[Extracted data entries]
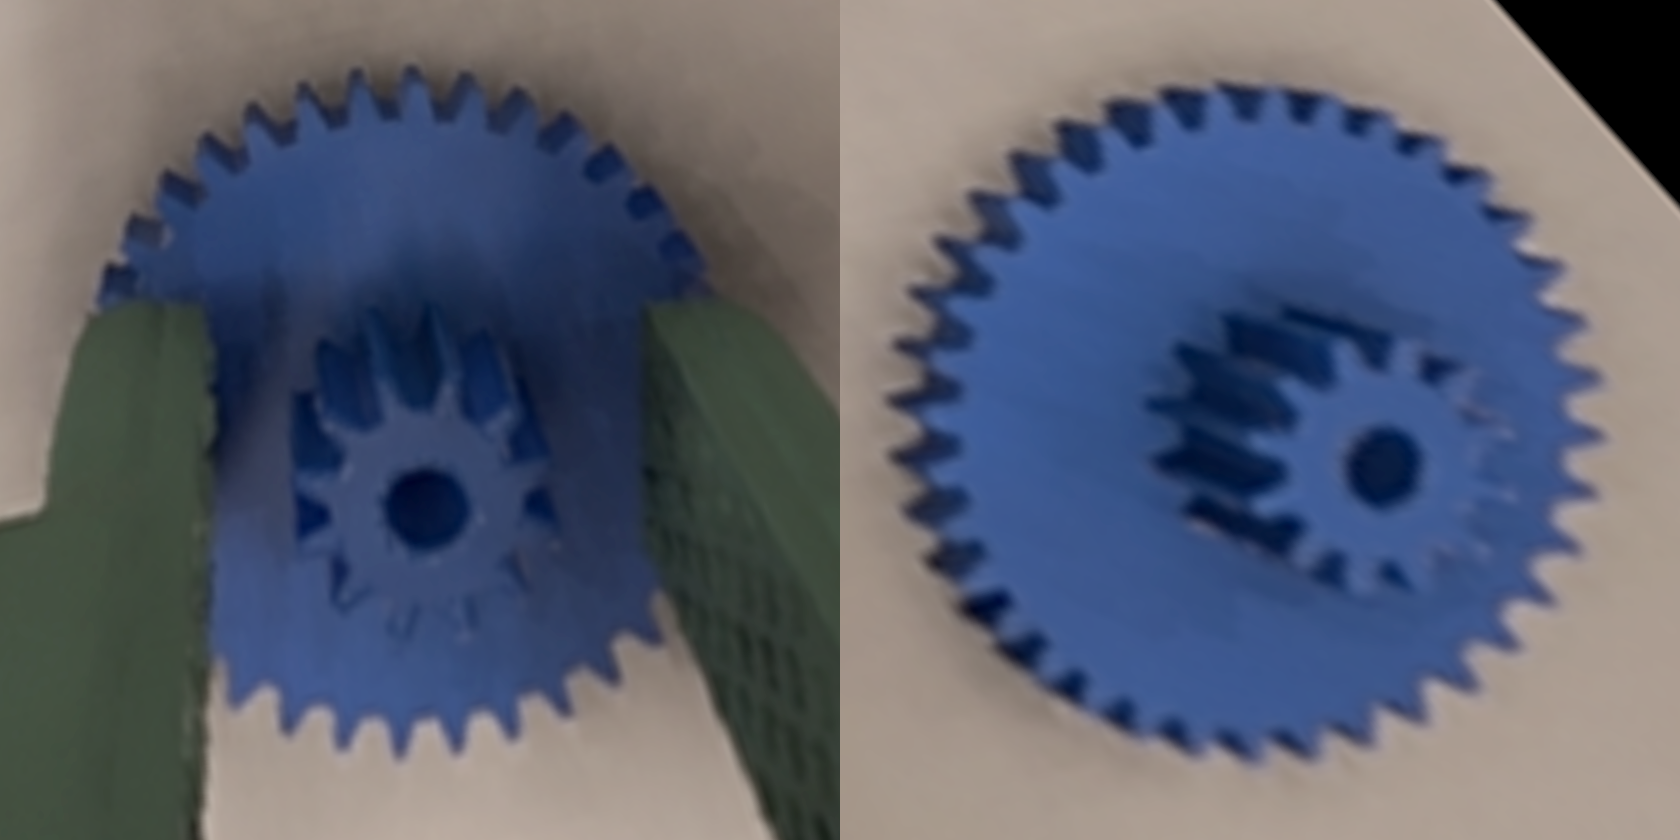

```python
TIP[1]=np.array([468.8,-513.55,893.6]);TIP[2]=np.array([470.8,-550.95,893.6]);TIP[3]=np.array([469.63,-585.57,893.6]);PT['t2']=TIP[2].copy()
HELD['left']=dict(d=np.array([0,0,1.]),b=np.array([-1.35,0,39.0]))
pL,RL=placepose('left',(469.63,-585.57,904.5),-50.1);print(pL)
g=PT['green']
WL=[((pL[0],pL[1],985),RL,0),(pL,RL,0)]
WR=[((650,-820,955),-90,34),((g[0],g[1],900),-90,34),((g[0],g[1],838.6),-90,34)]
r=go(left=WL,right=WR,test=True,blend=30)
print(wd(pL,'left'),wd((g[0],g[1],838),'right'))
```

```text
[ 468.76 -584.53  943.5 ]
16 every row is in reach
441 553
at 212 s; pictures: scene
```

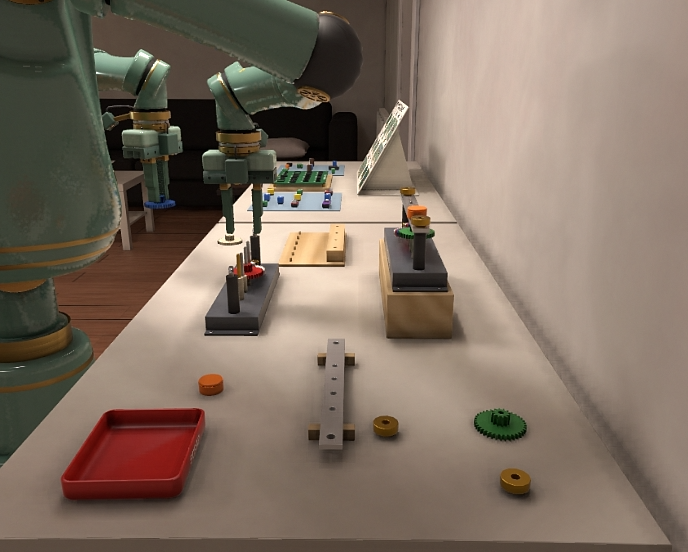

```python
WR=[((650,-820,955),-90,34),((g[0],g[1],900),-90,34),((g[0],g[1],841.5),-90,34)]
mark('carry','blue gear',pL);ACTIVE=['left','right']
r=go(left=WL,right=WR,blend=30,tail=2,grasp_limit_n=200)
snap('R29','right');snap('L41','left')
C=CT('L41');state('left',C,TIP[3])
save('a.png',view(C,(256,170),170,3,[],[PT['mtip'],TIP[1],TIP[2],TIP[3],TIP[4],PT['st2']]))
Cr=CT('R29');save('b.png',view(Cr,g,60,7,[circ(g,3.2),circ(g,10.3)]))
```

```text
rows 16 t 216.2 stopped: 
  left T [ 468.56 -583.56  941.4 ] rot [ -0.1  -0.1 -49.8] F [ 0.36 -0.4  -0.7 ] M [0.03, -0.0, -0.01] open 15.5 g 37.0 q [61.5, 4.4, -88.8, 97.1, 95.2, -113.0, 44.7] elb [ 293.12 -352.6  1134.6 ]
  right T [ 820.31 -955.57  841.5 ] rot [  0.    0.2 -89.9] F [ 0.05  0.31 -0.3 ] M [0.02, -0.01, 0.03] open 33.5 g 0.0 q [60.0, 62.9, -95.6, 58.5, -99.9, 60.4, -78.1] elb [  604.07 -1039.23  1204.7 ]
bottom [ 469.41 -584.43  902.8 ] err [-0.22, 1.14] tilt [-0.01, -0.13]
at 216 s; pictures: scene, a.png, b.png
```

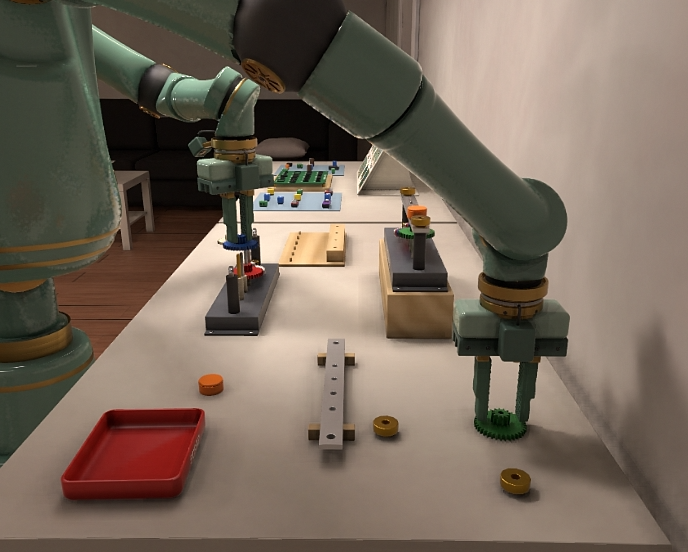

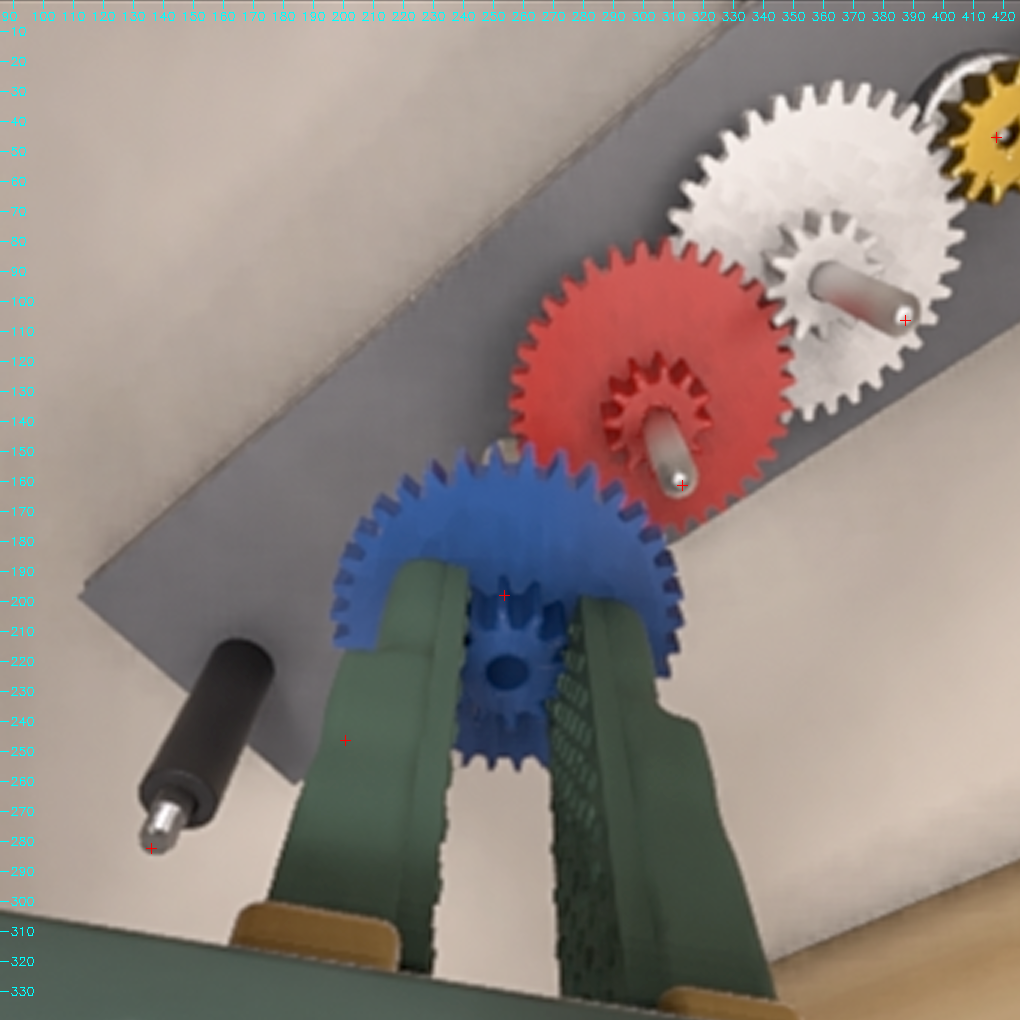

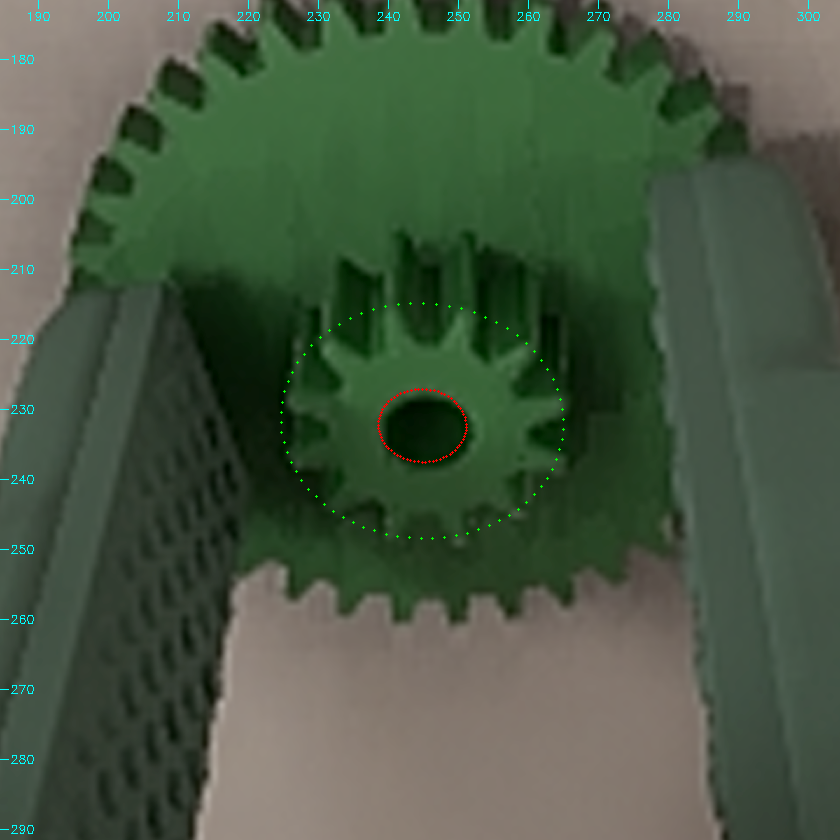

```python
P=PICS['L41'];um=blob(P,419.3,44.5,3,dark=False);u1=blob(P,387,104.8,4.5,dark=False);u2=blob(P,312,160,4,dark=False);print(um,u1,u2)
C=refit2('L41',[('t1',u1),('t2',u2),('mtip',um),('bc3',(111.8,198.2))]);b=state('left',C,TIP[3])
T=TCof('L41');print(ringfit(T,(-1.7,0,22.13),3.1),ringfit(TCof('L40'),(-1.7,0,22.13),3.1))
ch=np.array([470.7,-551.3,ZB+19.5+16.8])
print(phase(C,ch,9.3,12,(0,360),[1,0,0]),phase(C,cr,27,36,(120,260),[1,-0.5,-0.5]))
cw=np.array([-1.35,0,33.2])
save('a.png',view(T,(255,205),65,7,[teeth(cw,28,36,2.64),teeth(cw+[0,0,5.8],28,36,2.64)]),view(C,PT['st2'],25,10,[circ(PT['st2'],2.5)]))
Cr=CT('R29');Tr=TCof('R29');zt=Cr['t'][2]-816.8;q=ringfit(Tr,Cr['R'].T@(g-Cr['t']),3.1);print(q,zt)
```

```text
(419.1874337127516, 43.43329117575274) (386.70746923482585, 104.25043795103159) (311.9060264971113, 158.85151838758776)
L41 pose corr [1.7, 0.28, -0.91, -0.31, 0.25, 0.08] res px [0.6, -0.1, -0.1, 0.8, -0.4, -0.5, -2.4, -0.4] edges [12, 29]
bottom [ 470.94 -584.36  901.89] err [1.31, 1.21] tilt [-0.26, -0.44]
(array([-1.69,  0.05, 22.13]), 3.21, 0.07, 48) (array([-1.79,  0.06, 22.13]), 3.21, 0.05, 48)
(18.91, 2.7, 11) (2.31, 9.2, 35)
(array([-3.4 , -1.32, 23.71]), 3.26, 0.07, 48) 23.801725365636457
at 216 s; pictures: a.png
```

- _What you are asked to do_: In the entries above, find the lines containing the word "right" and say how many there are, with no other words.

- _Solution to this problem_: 6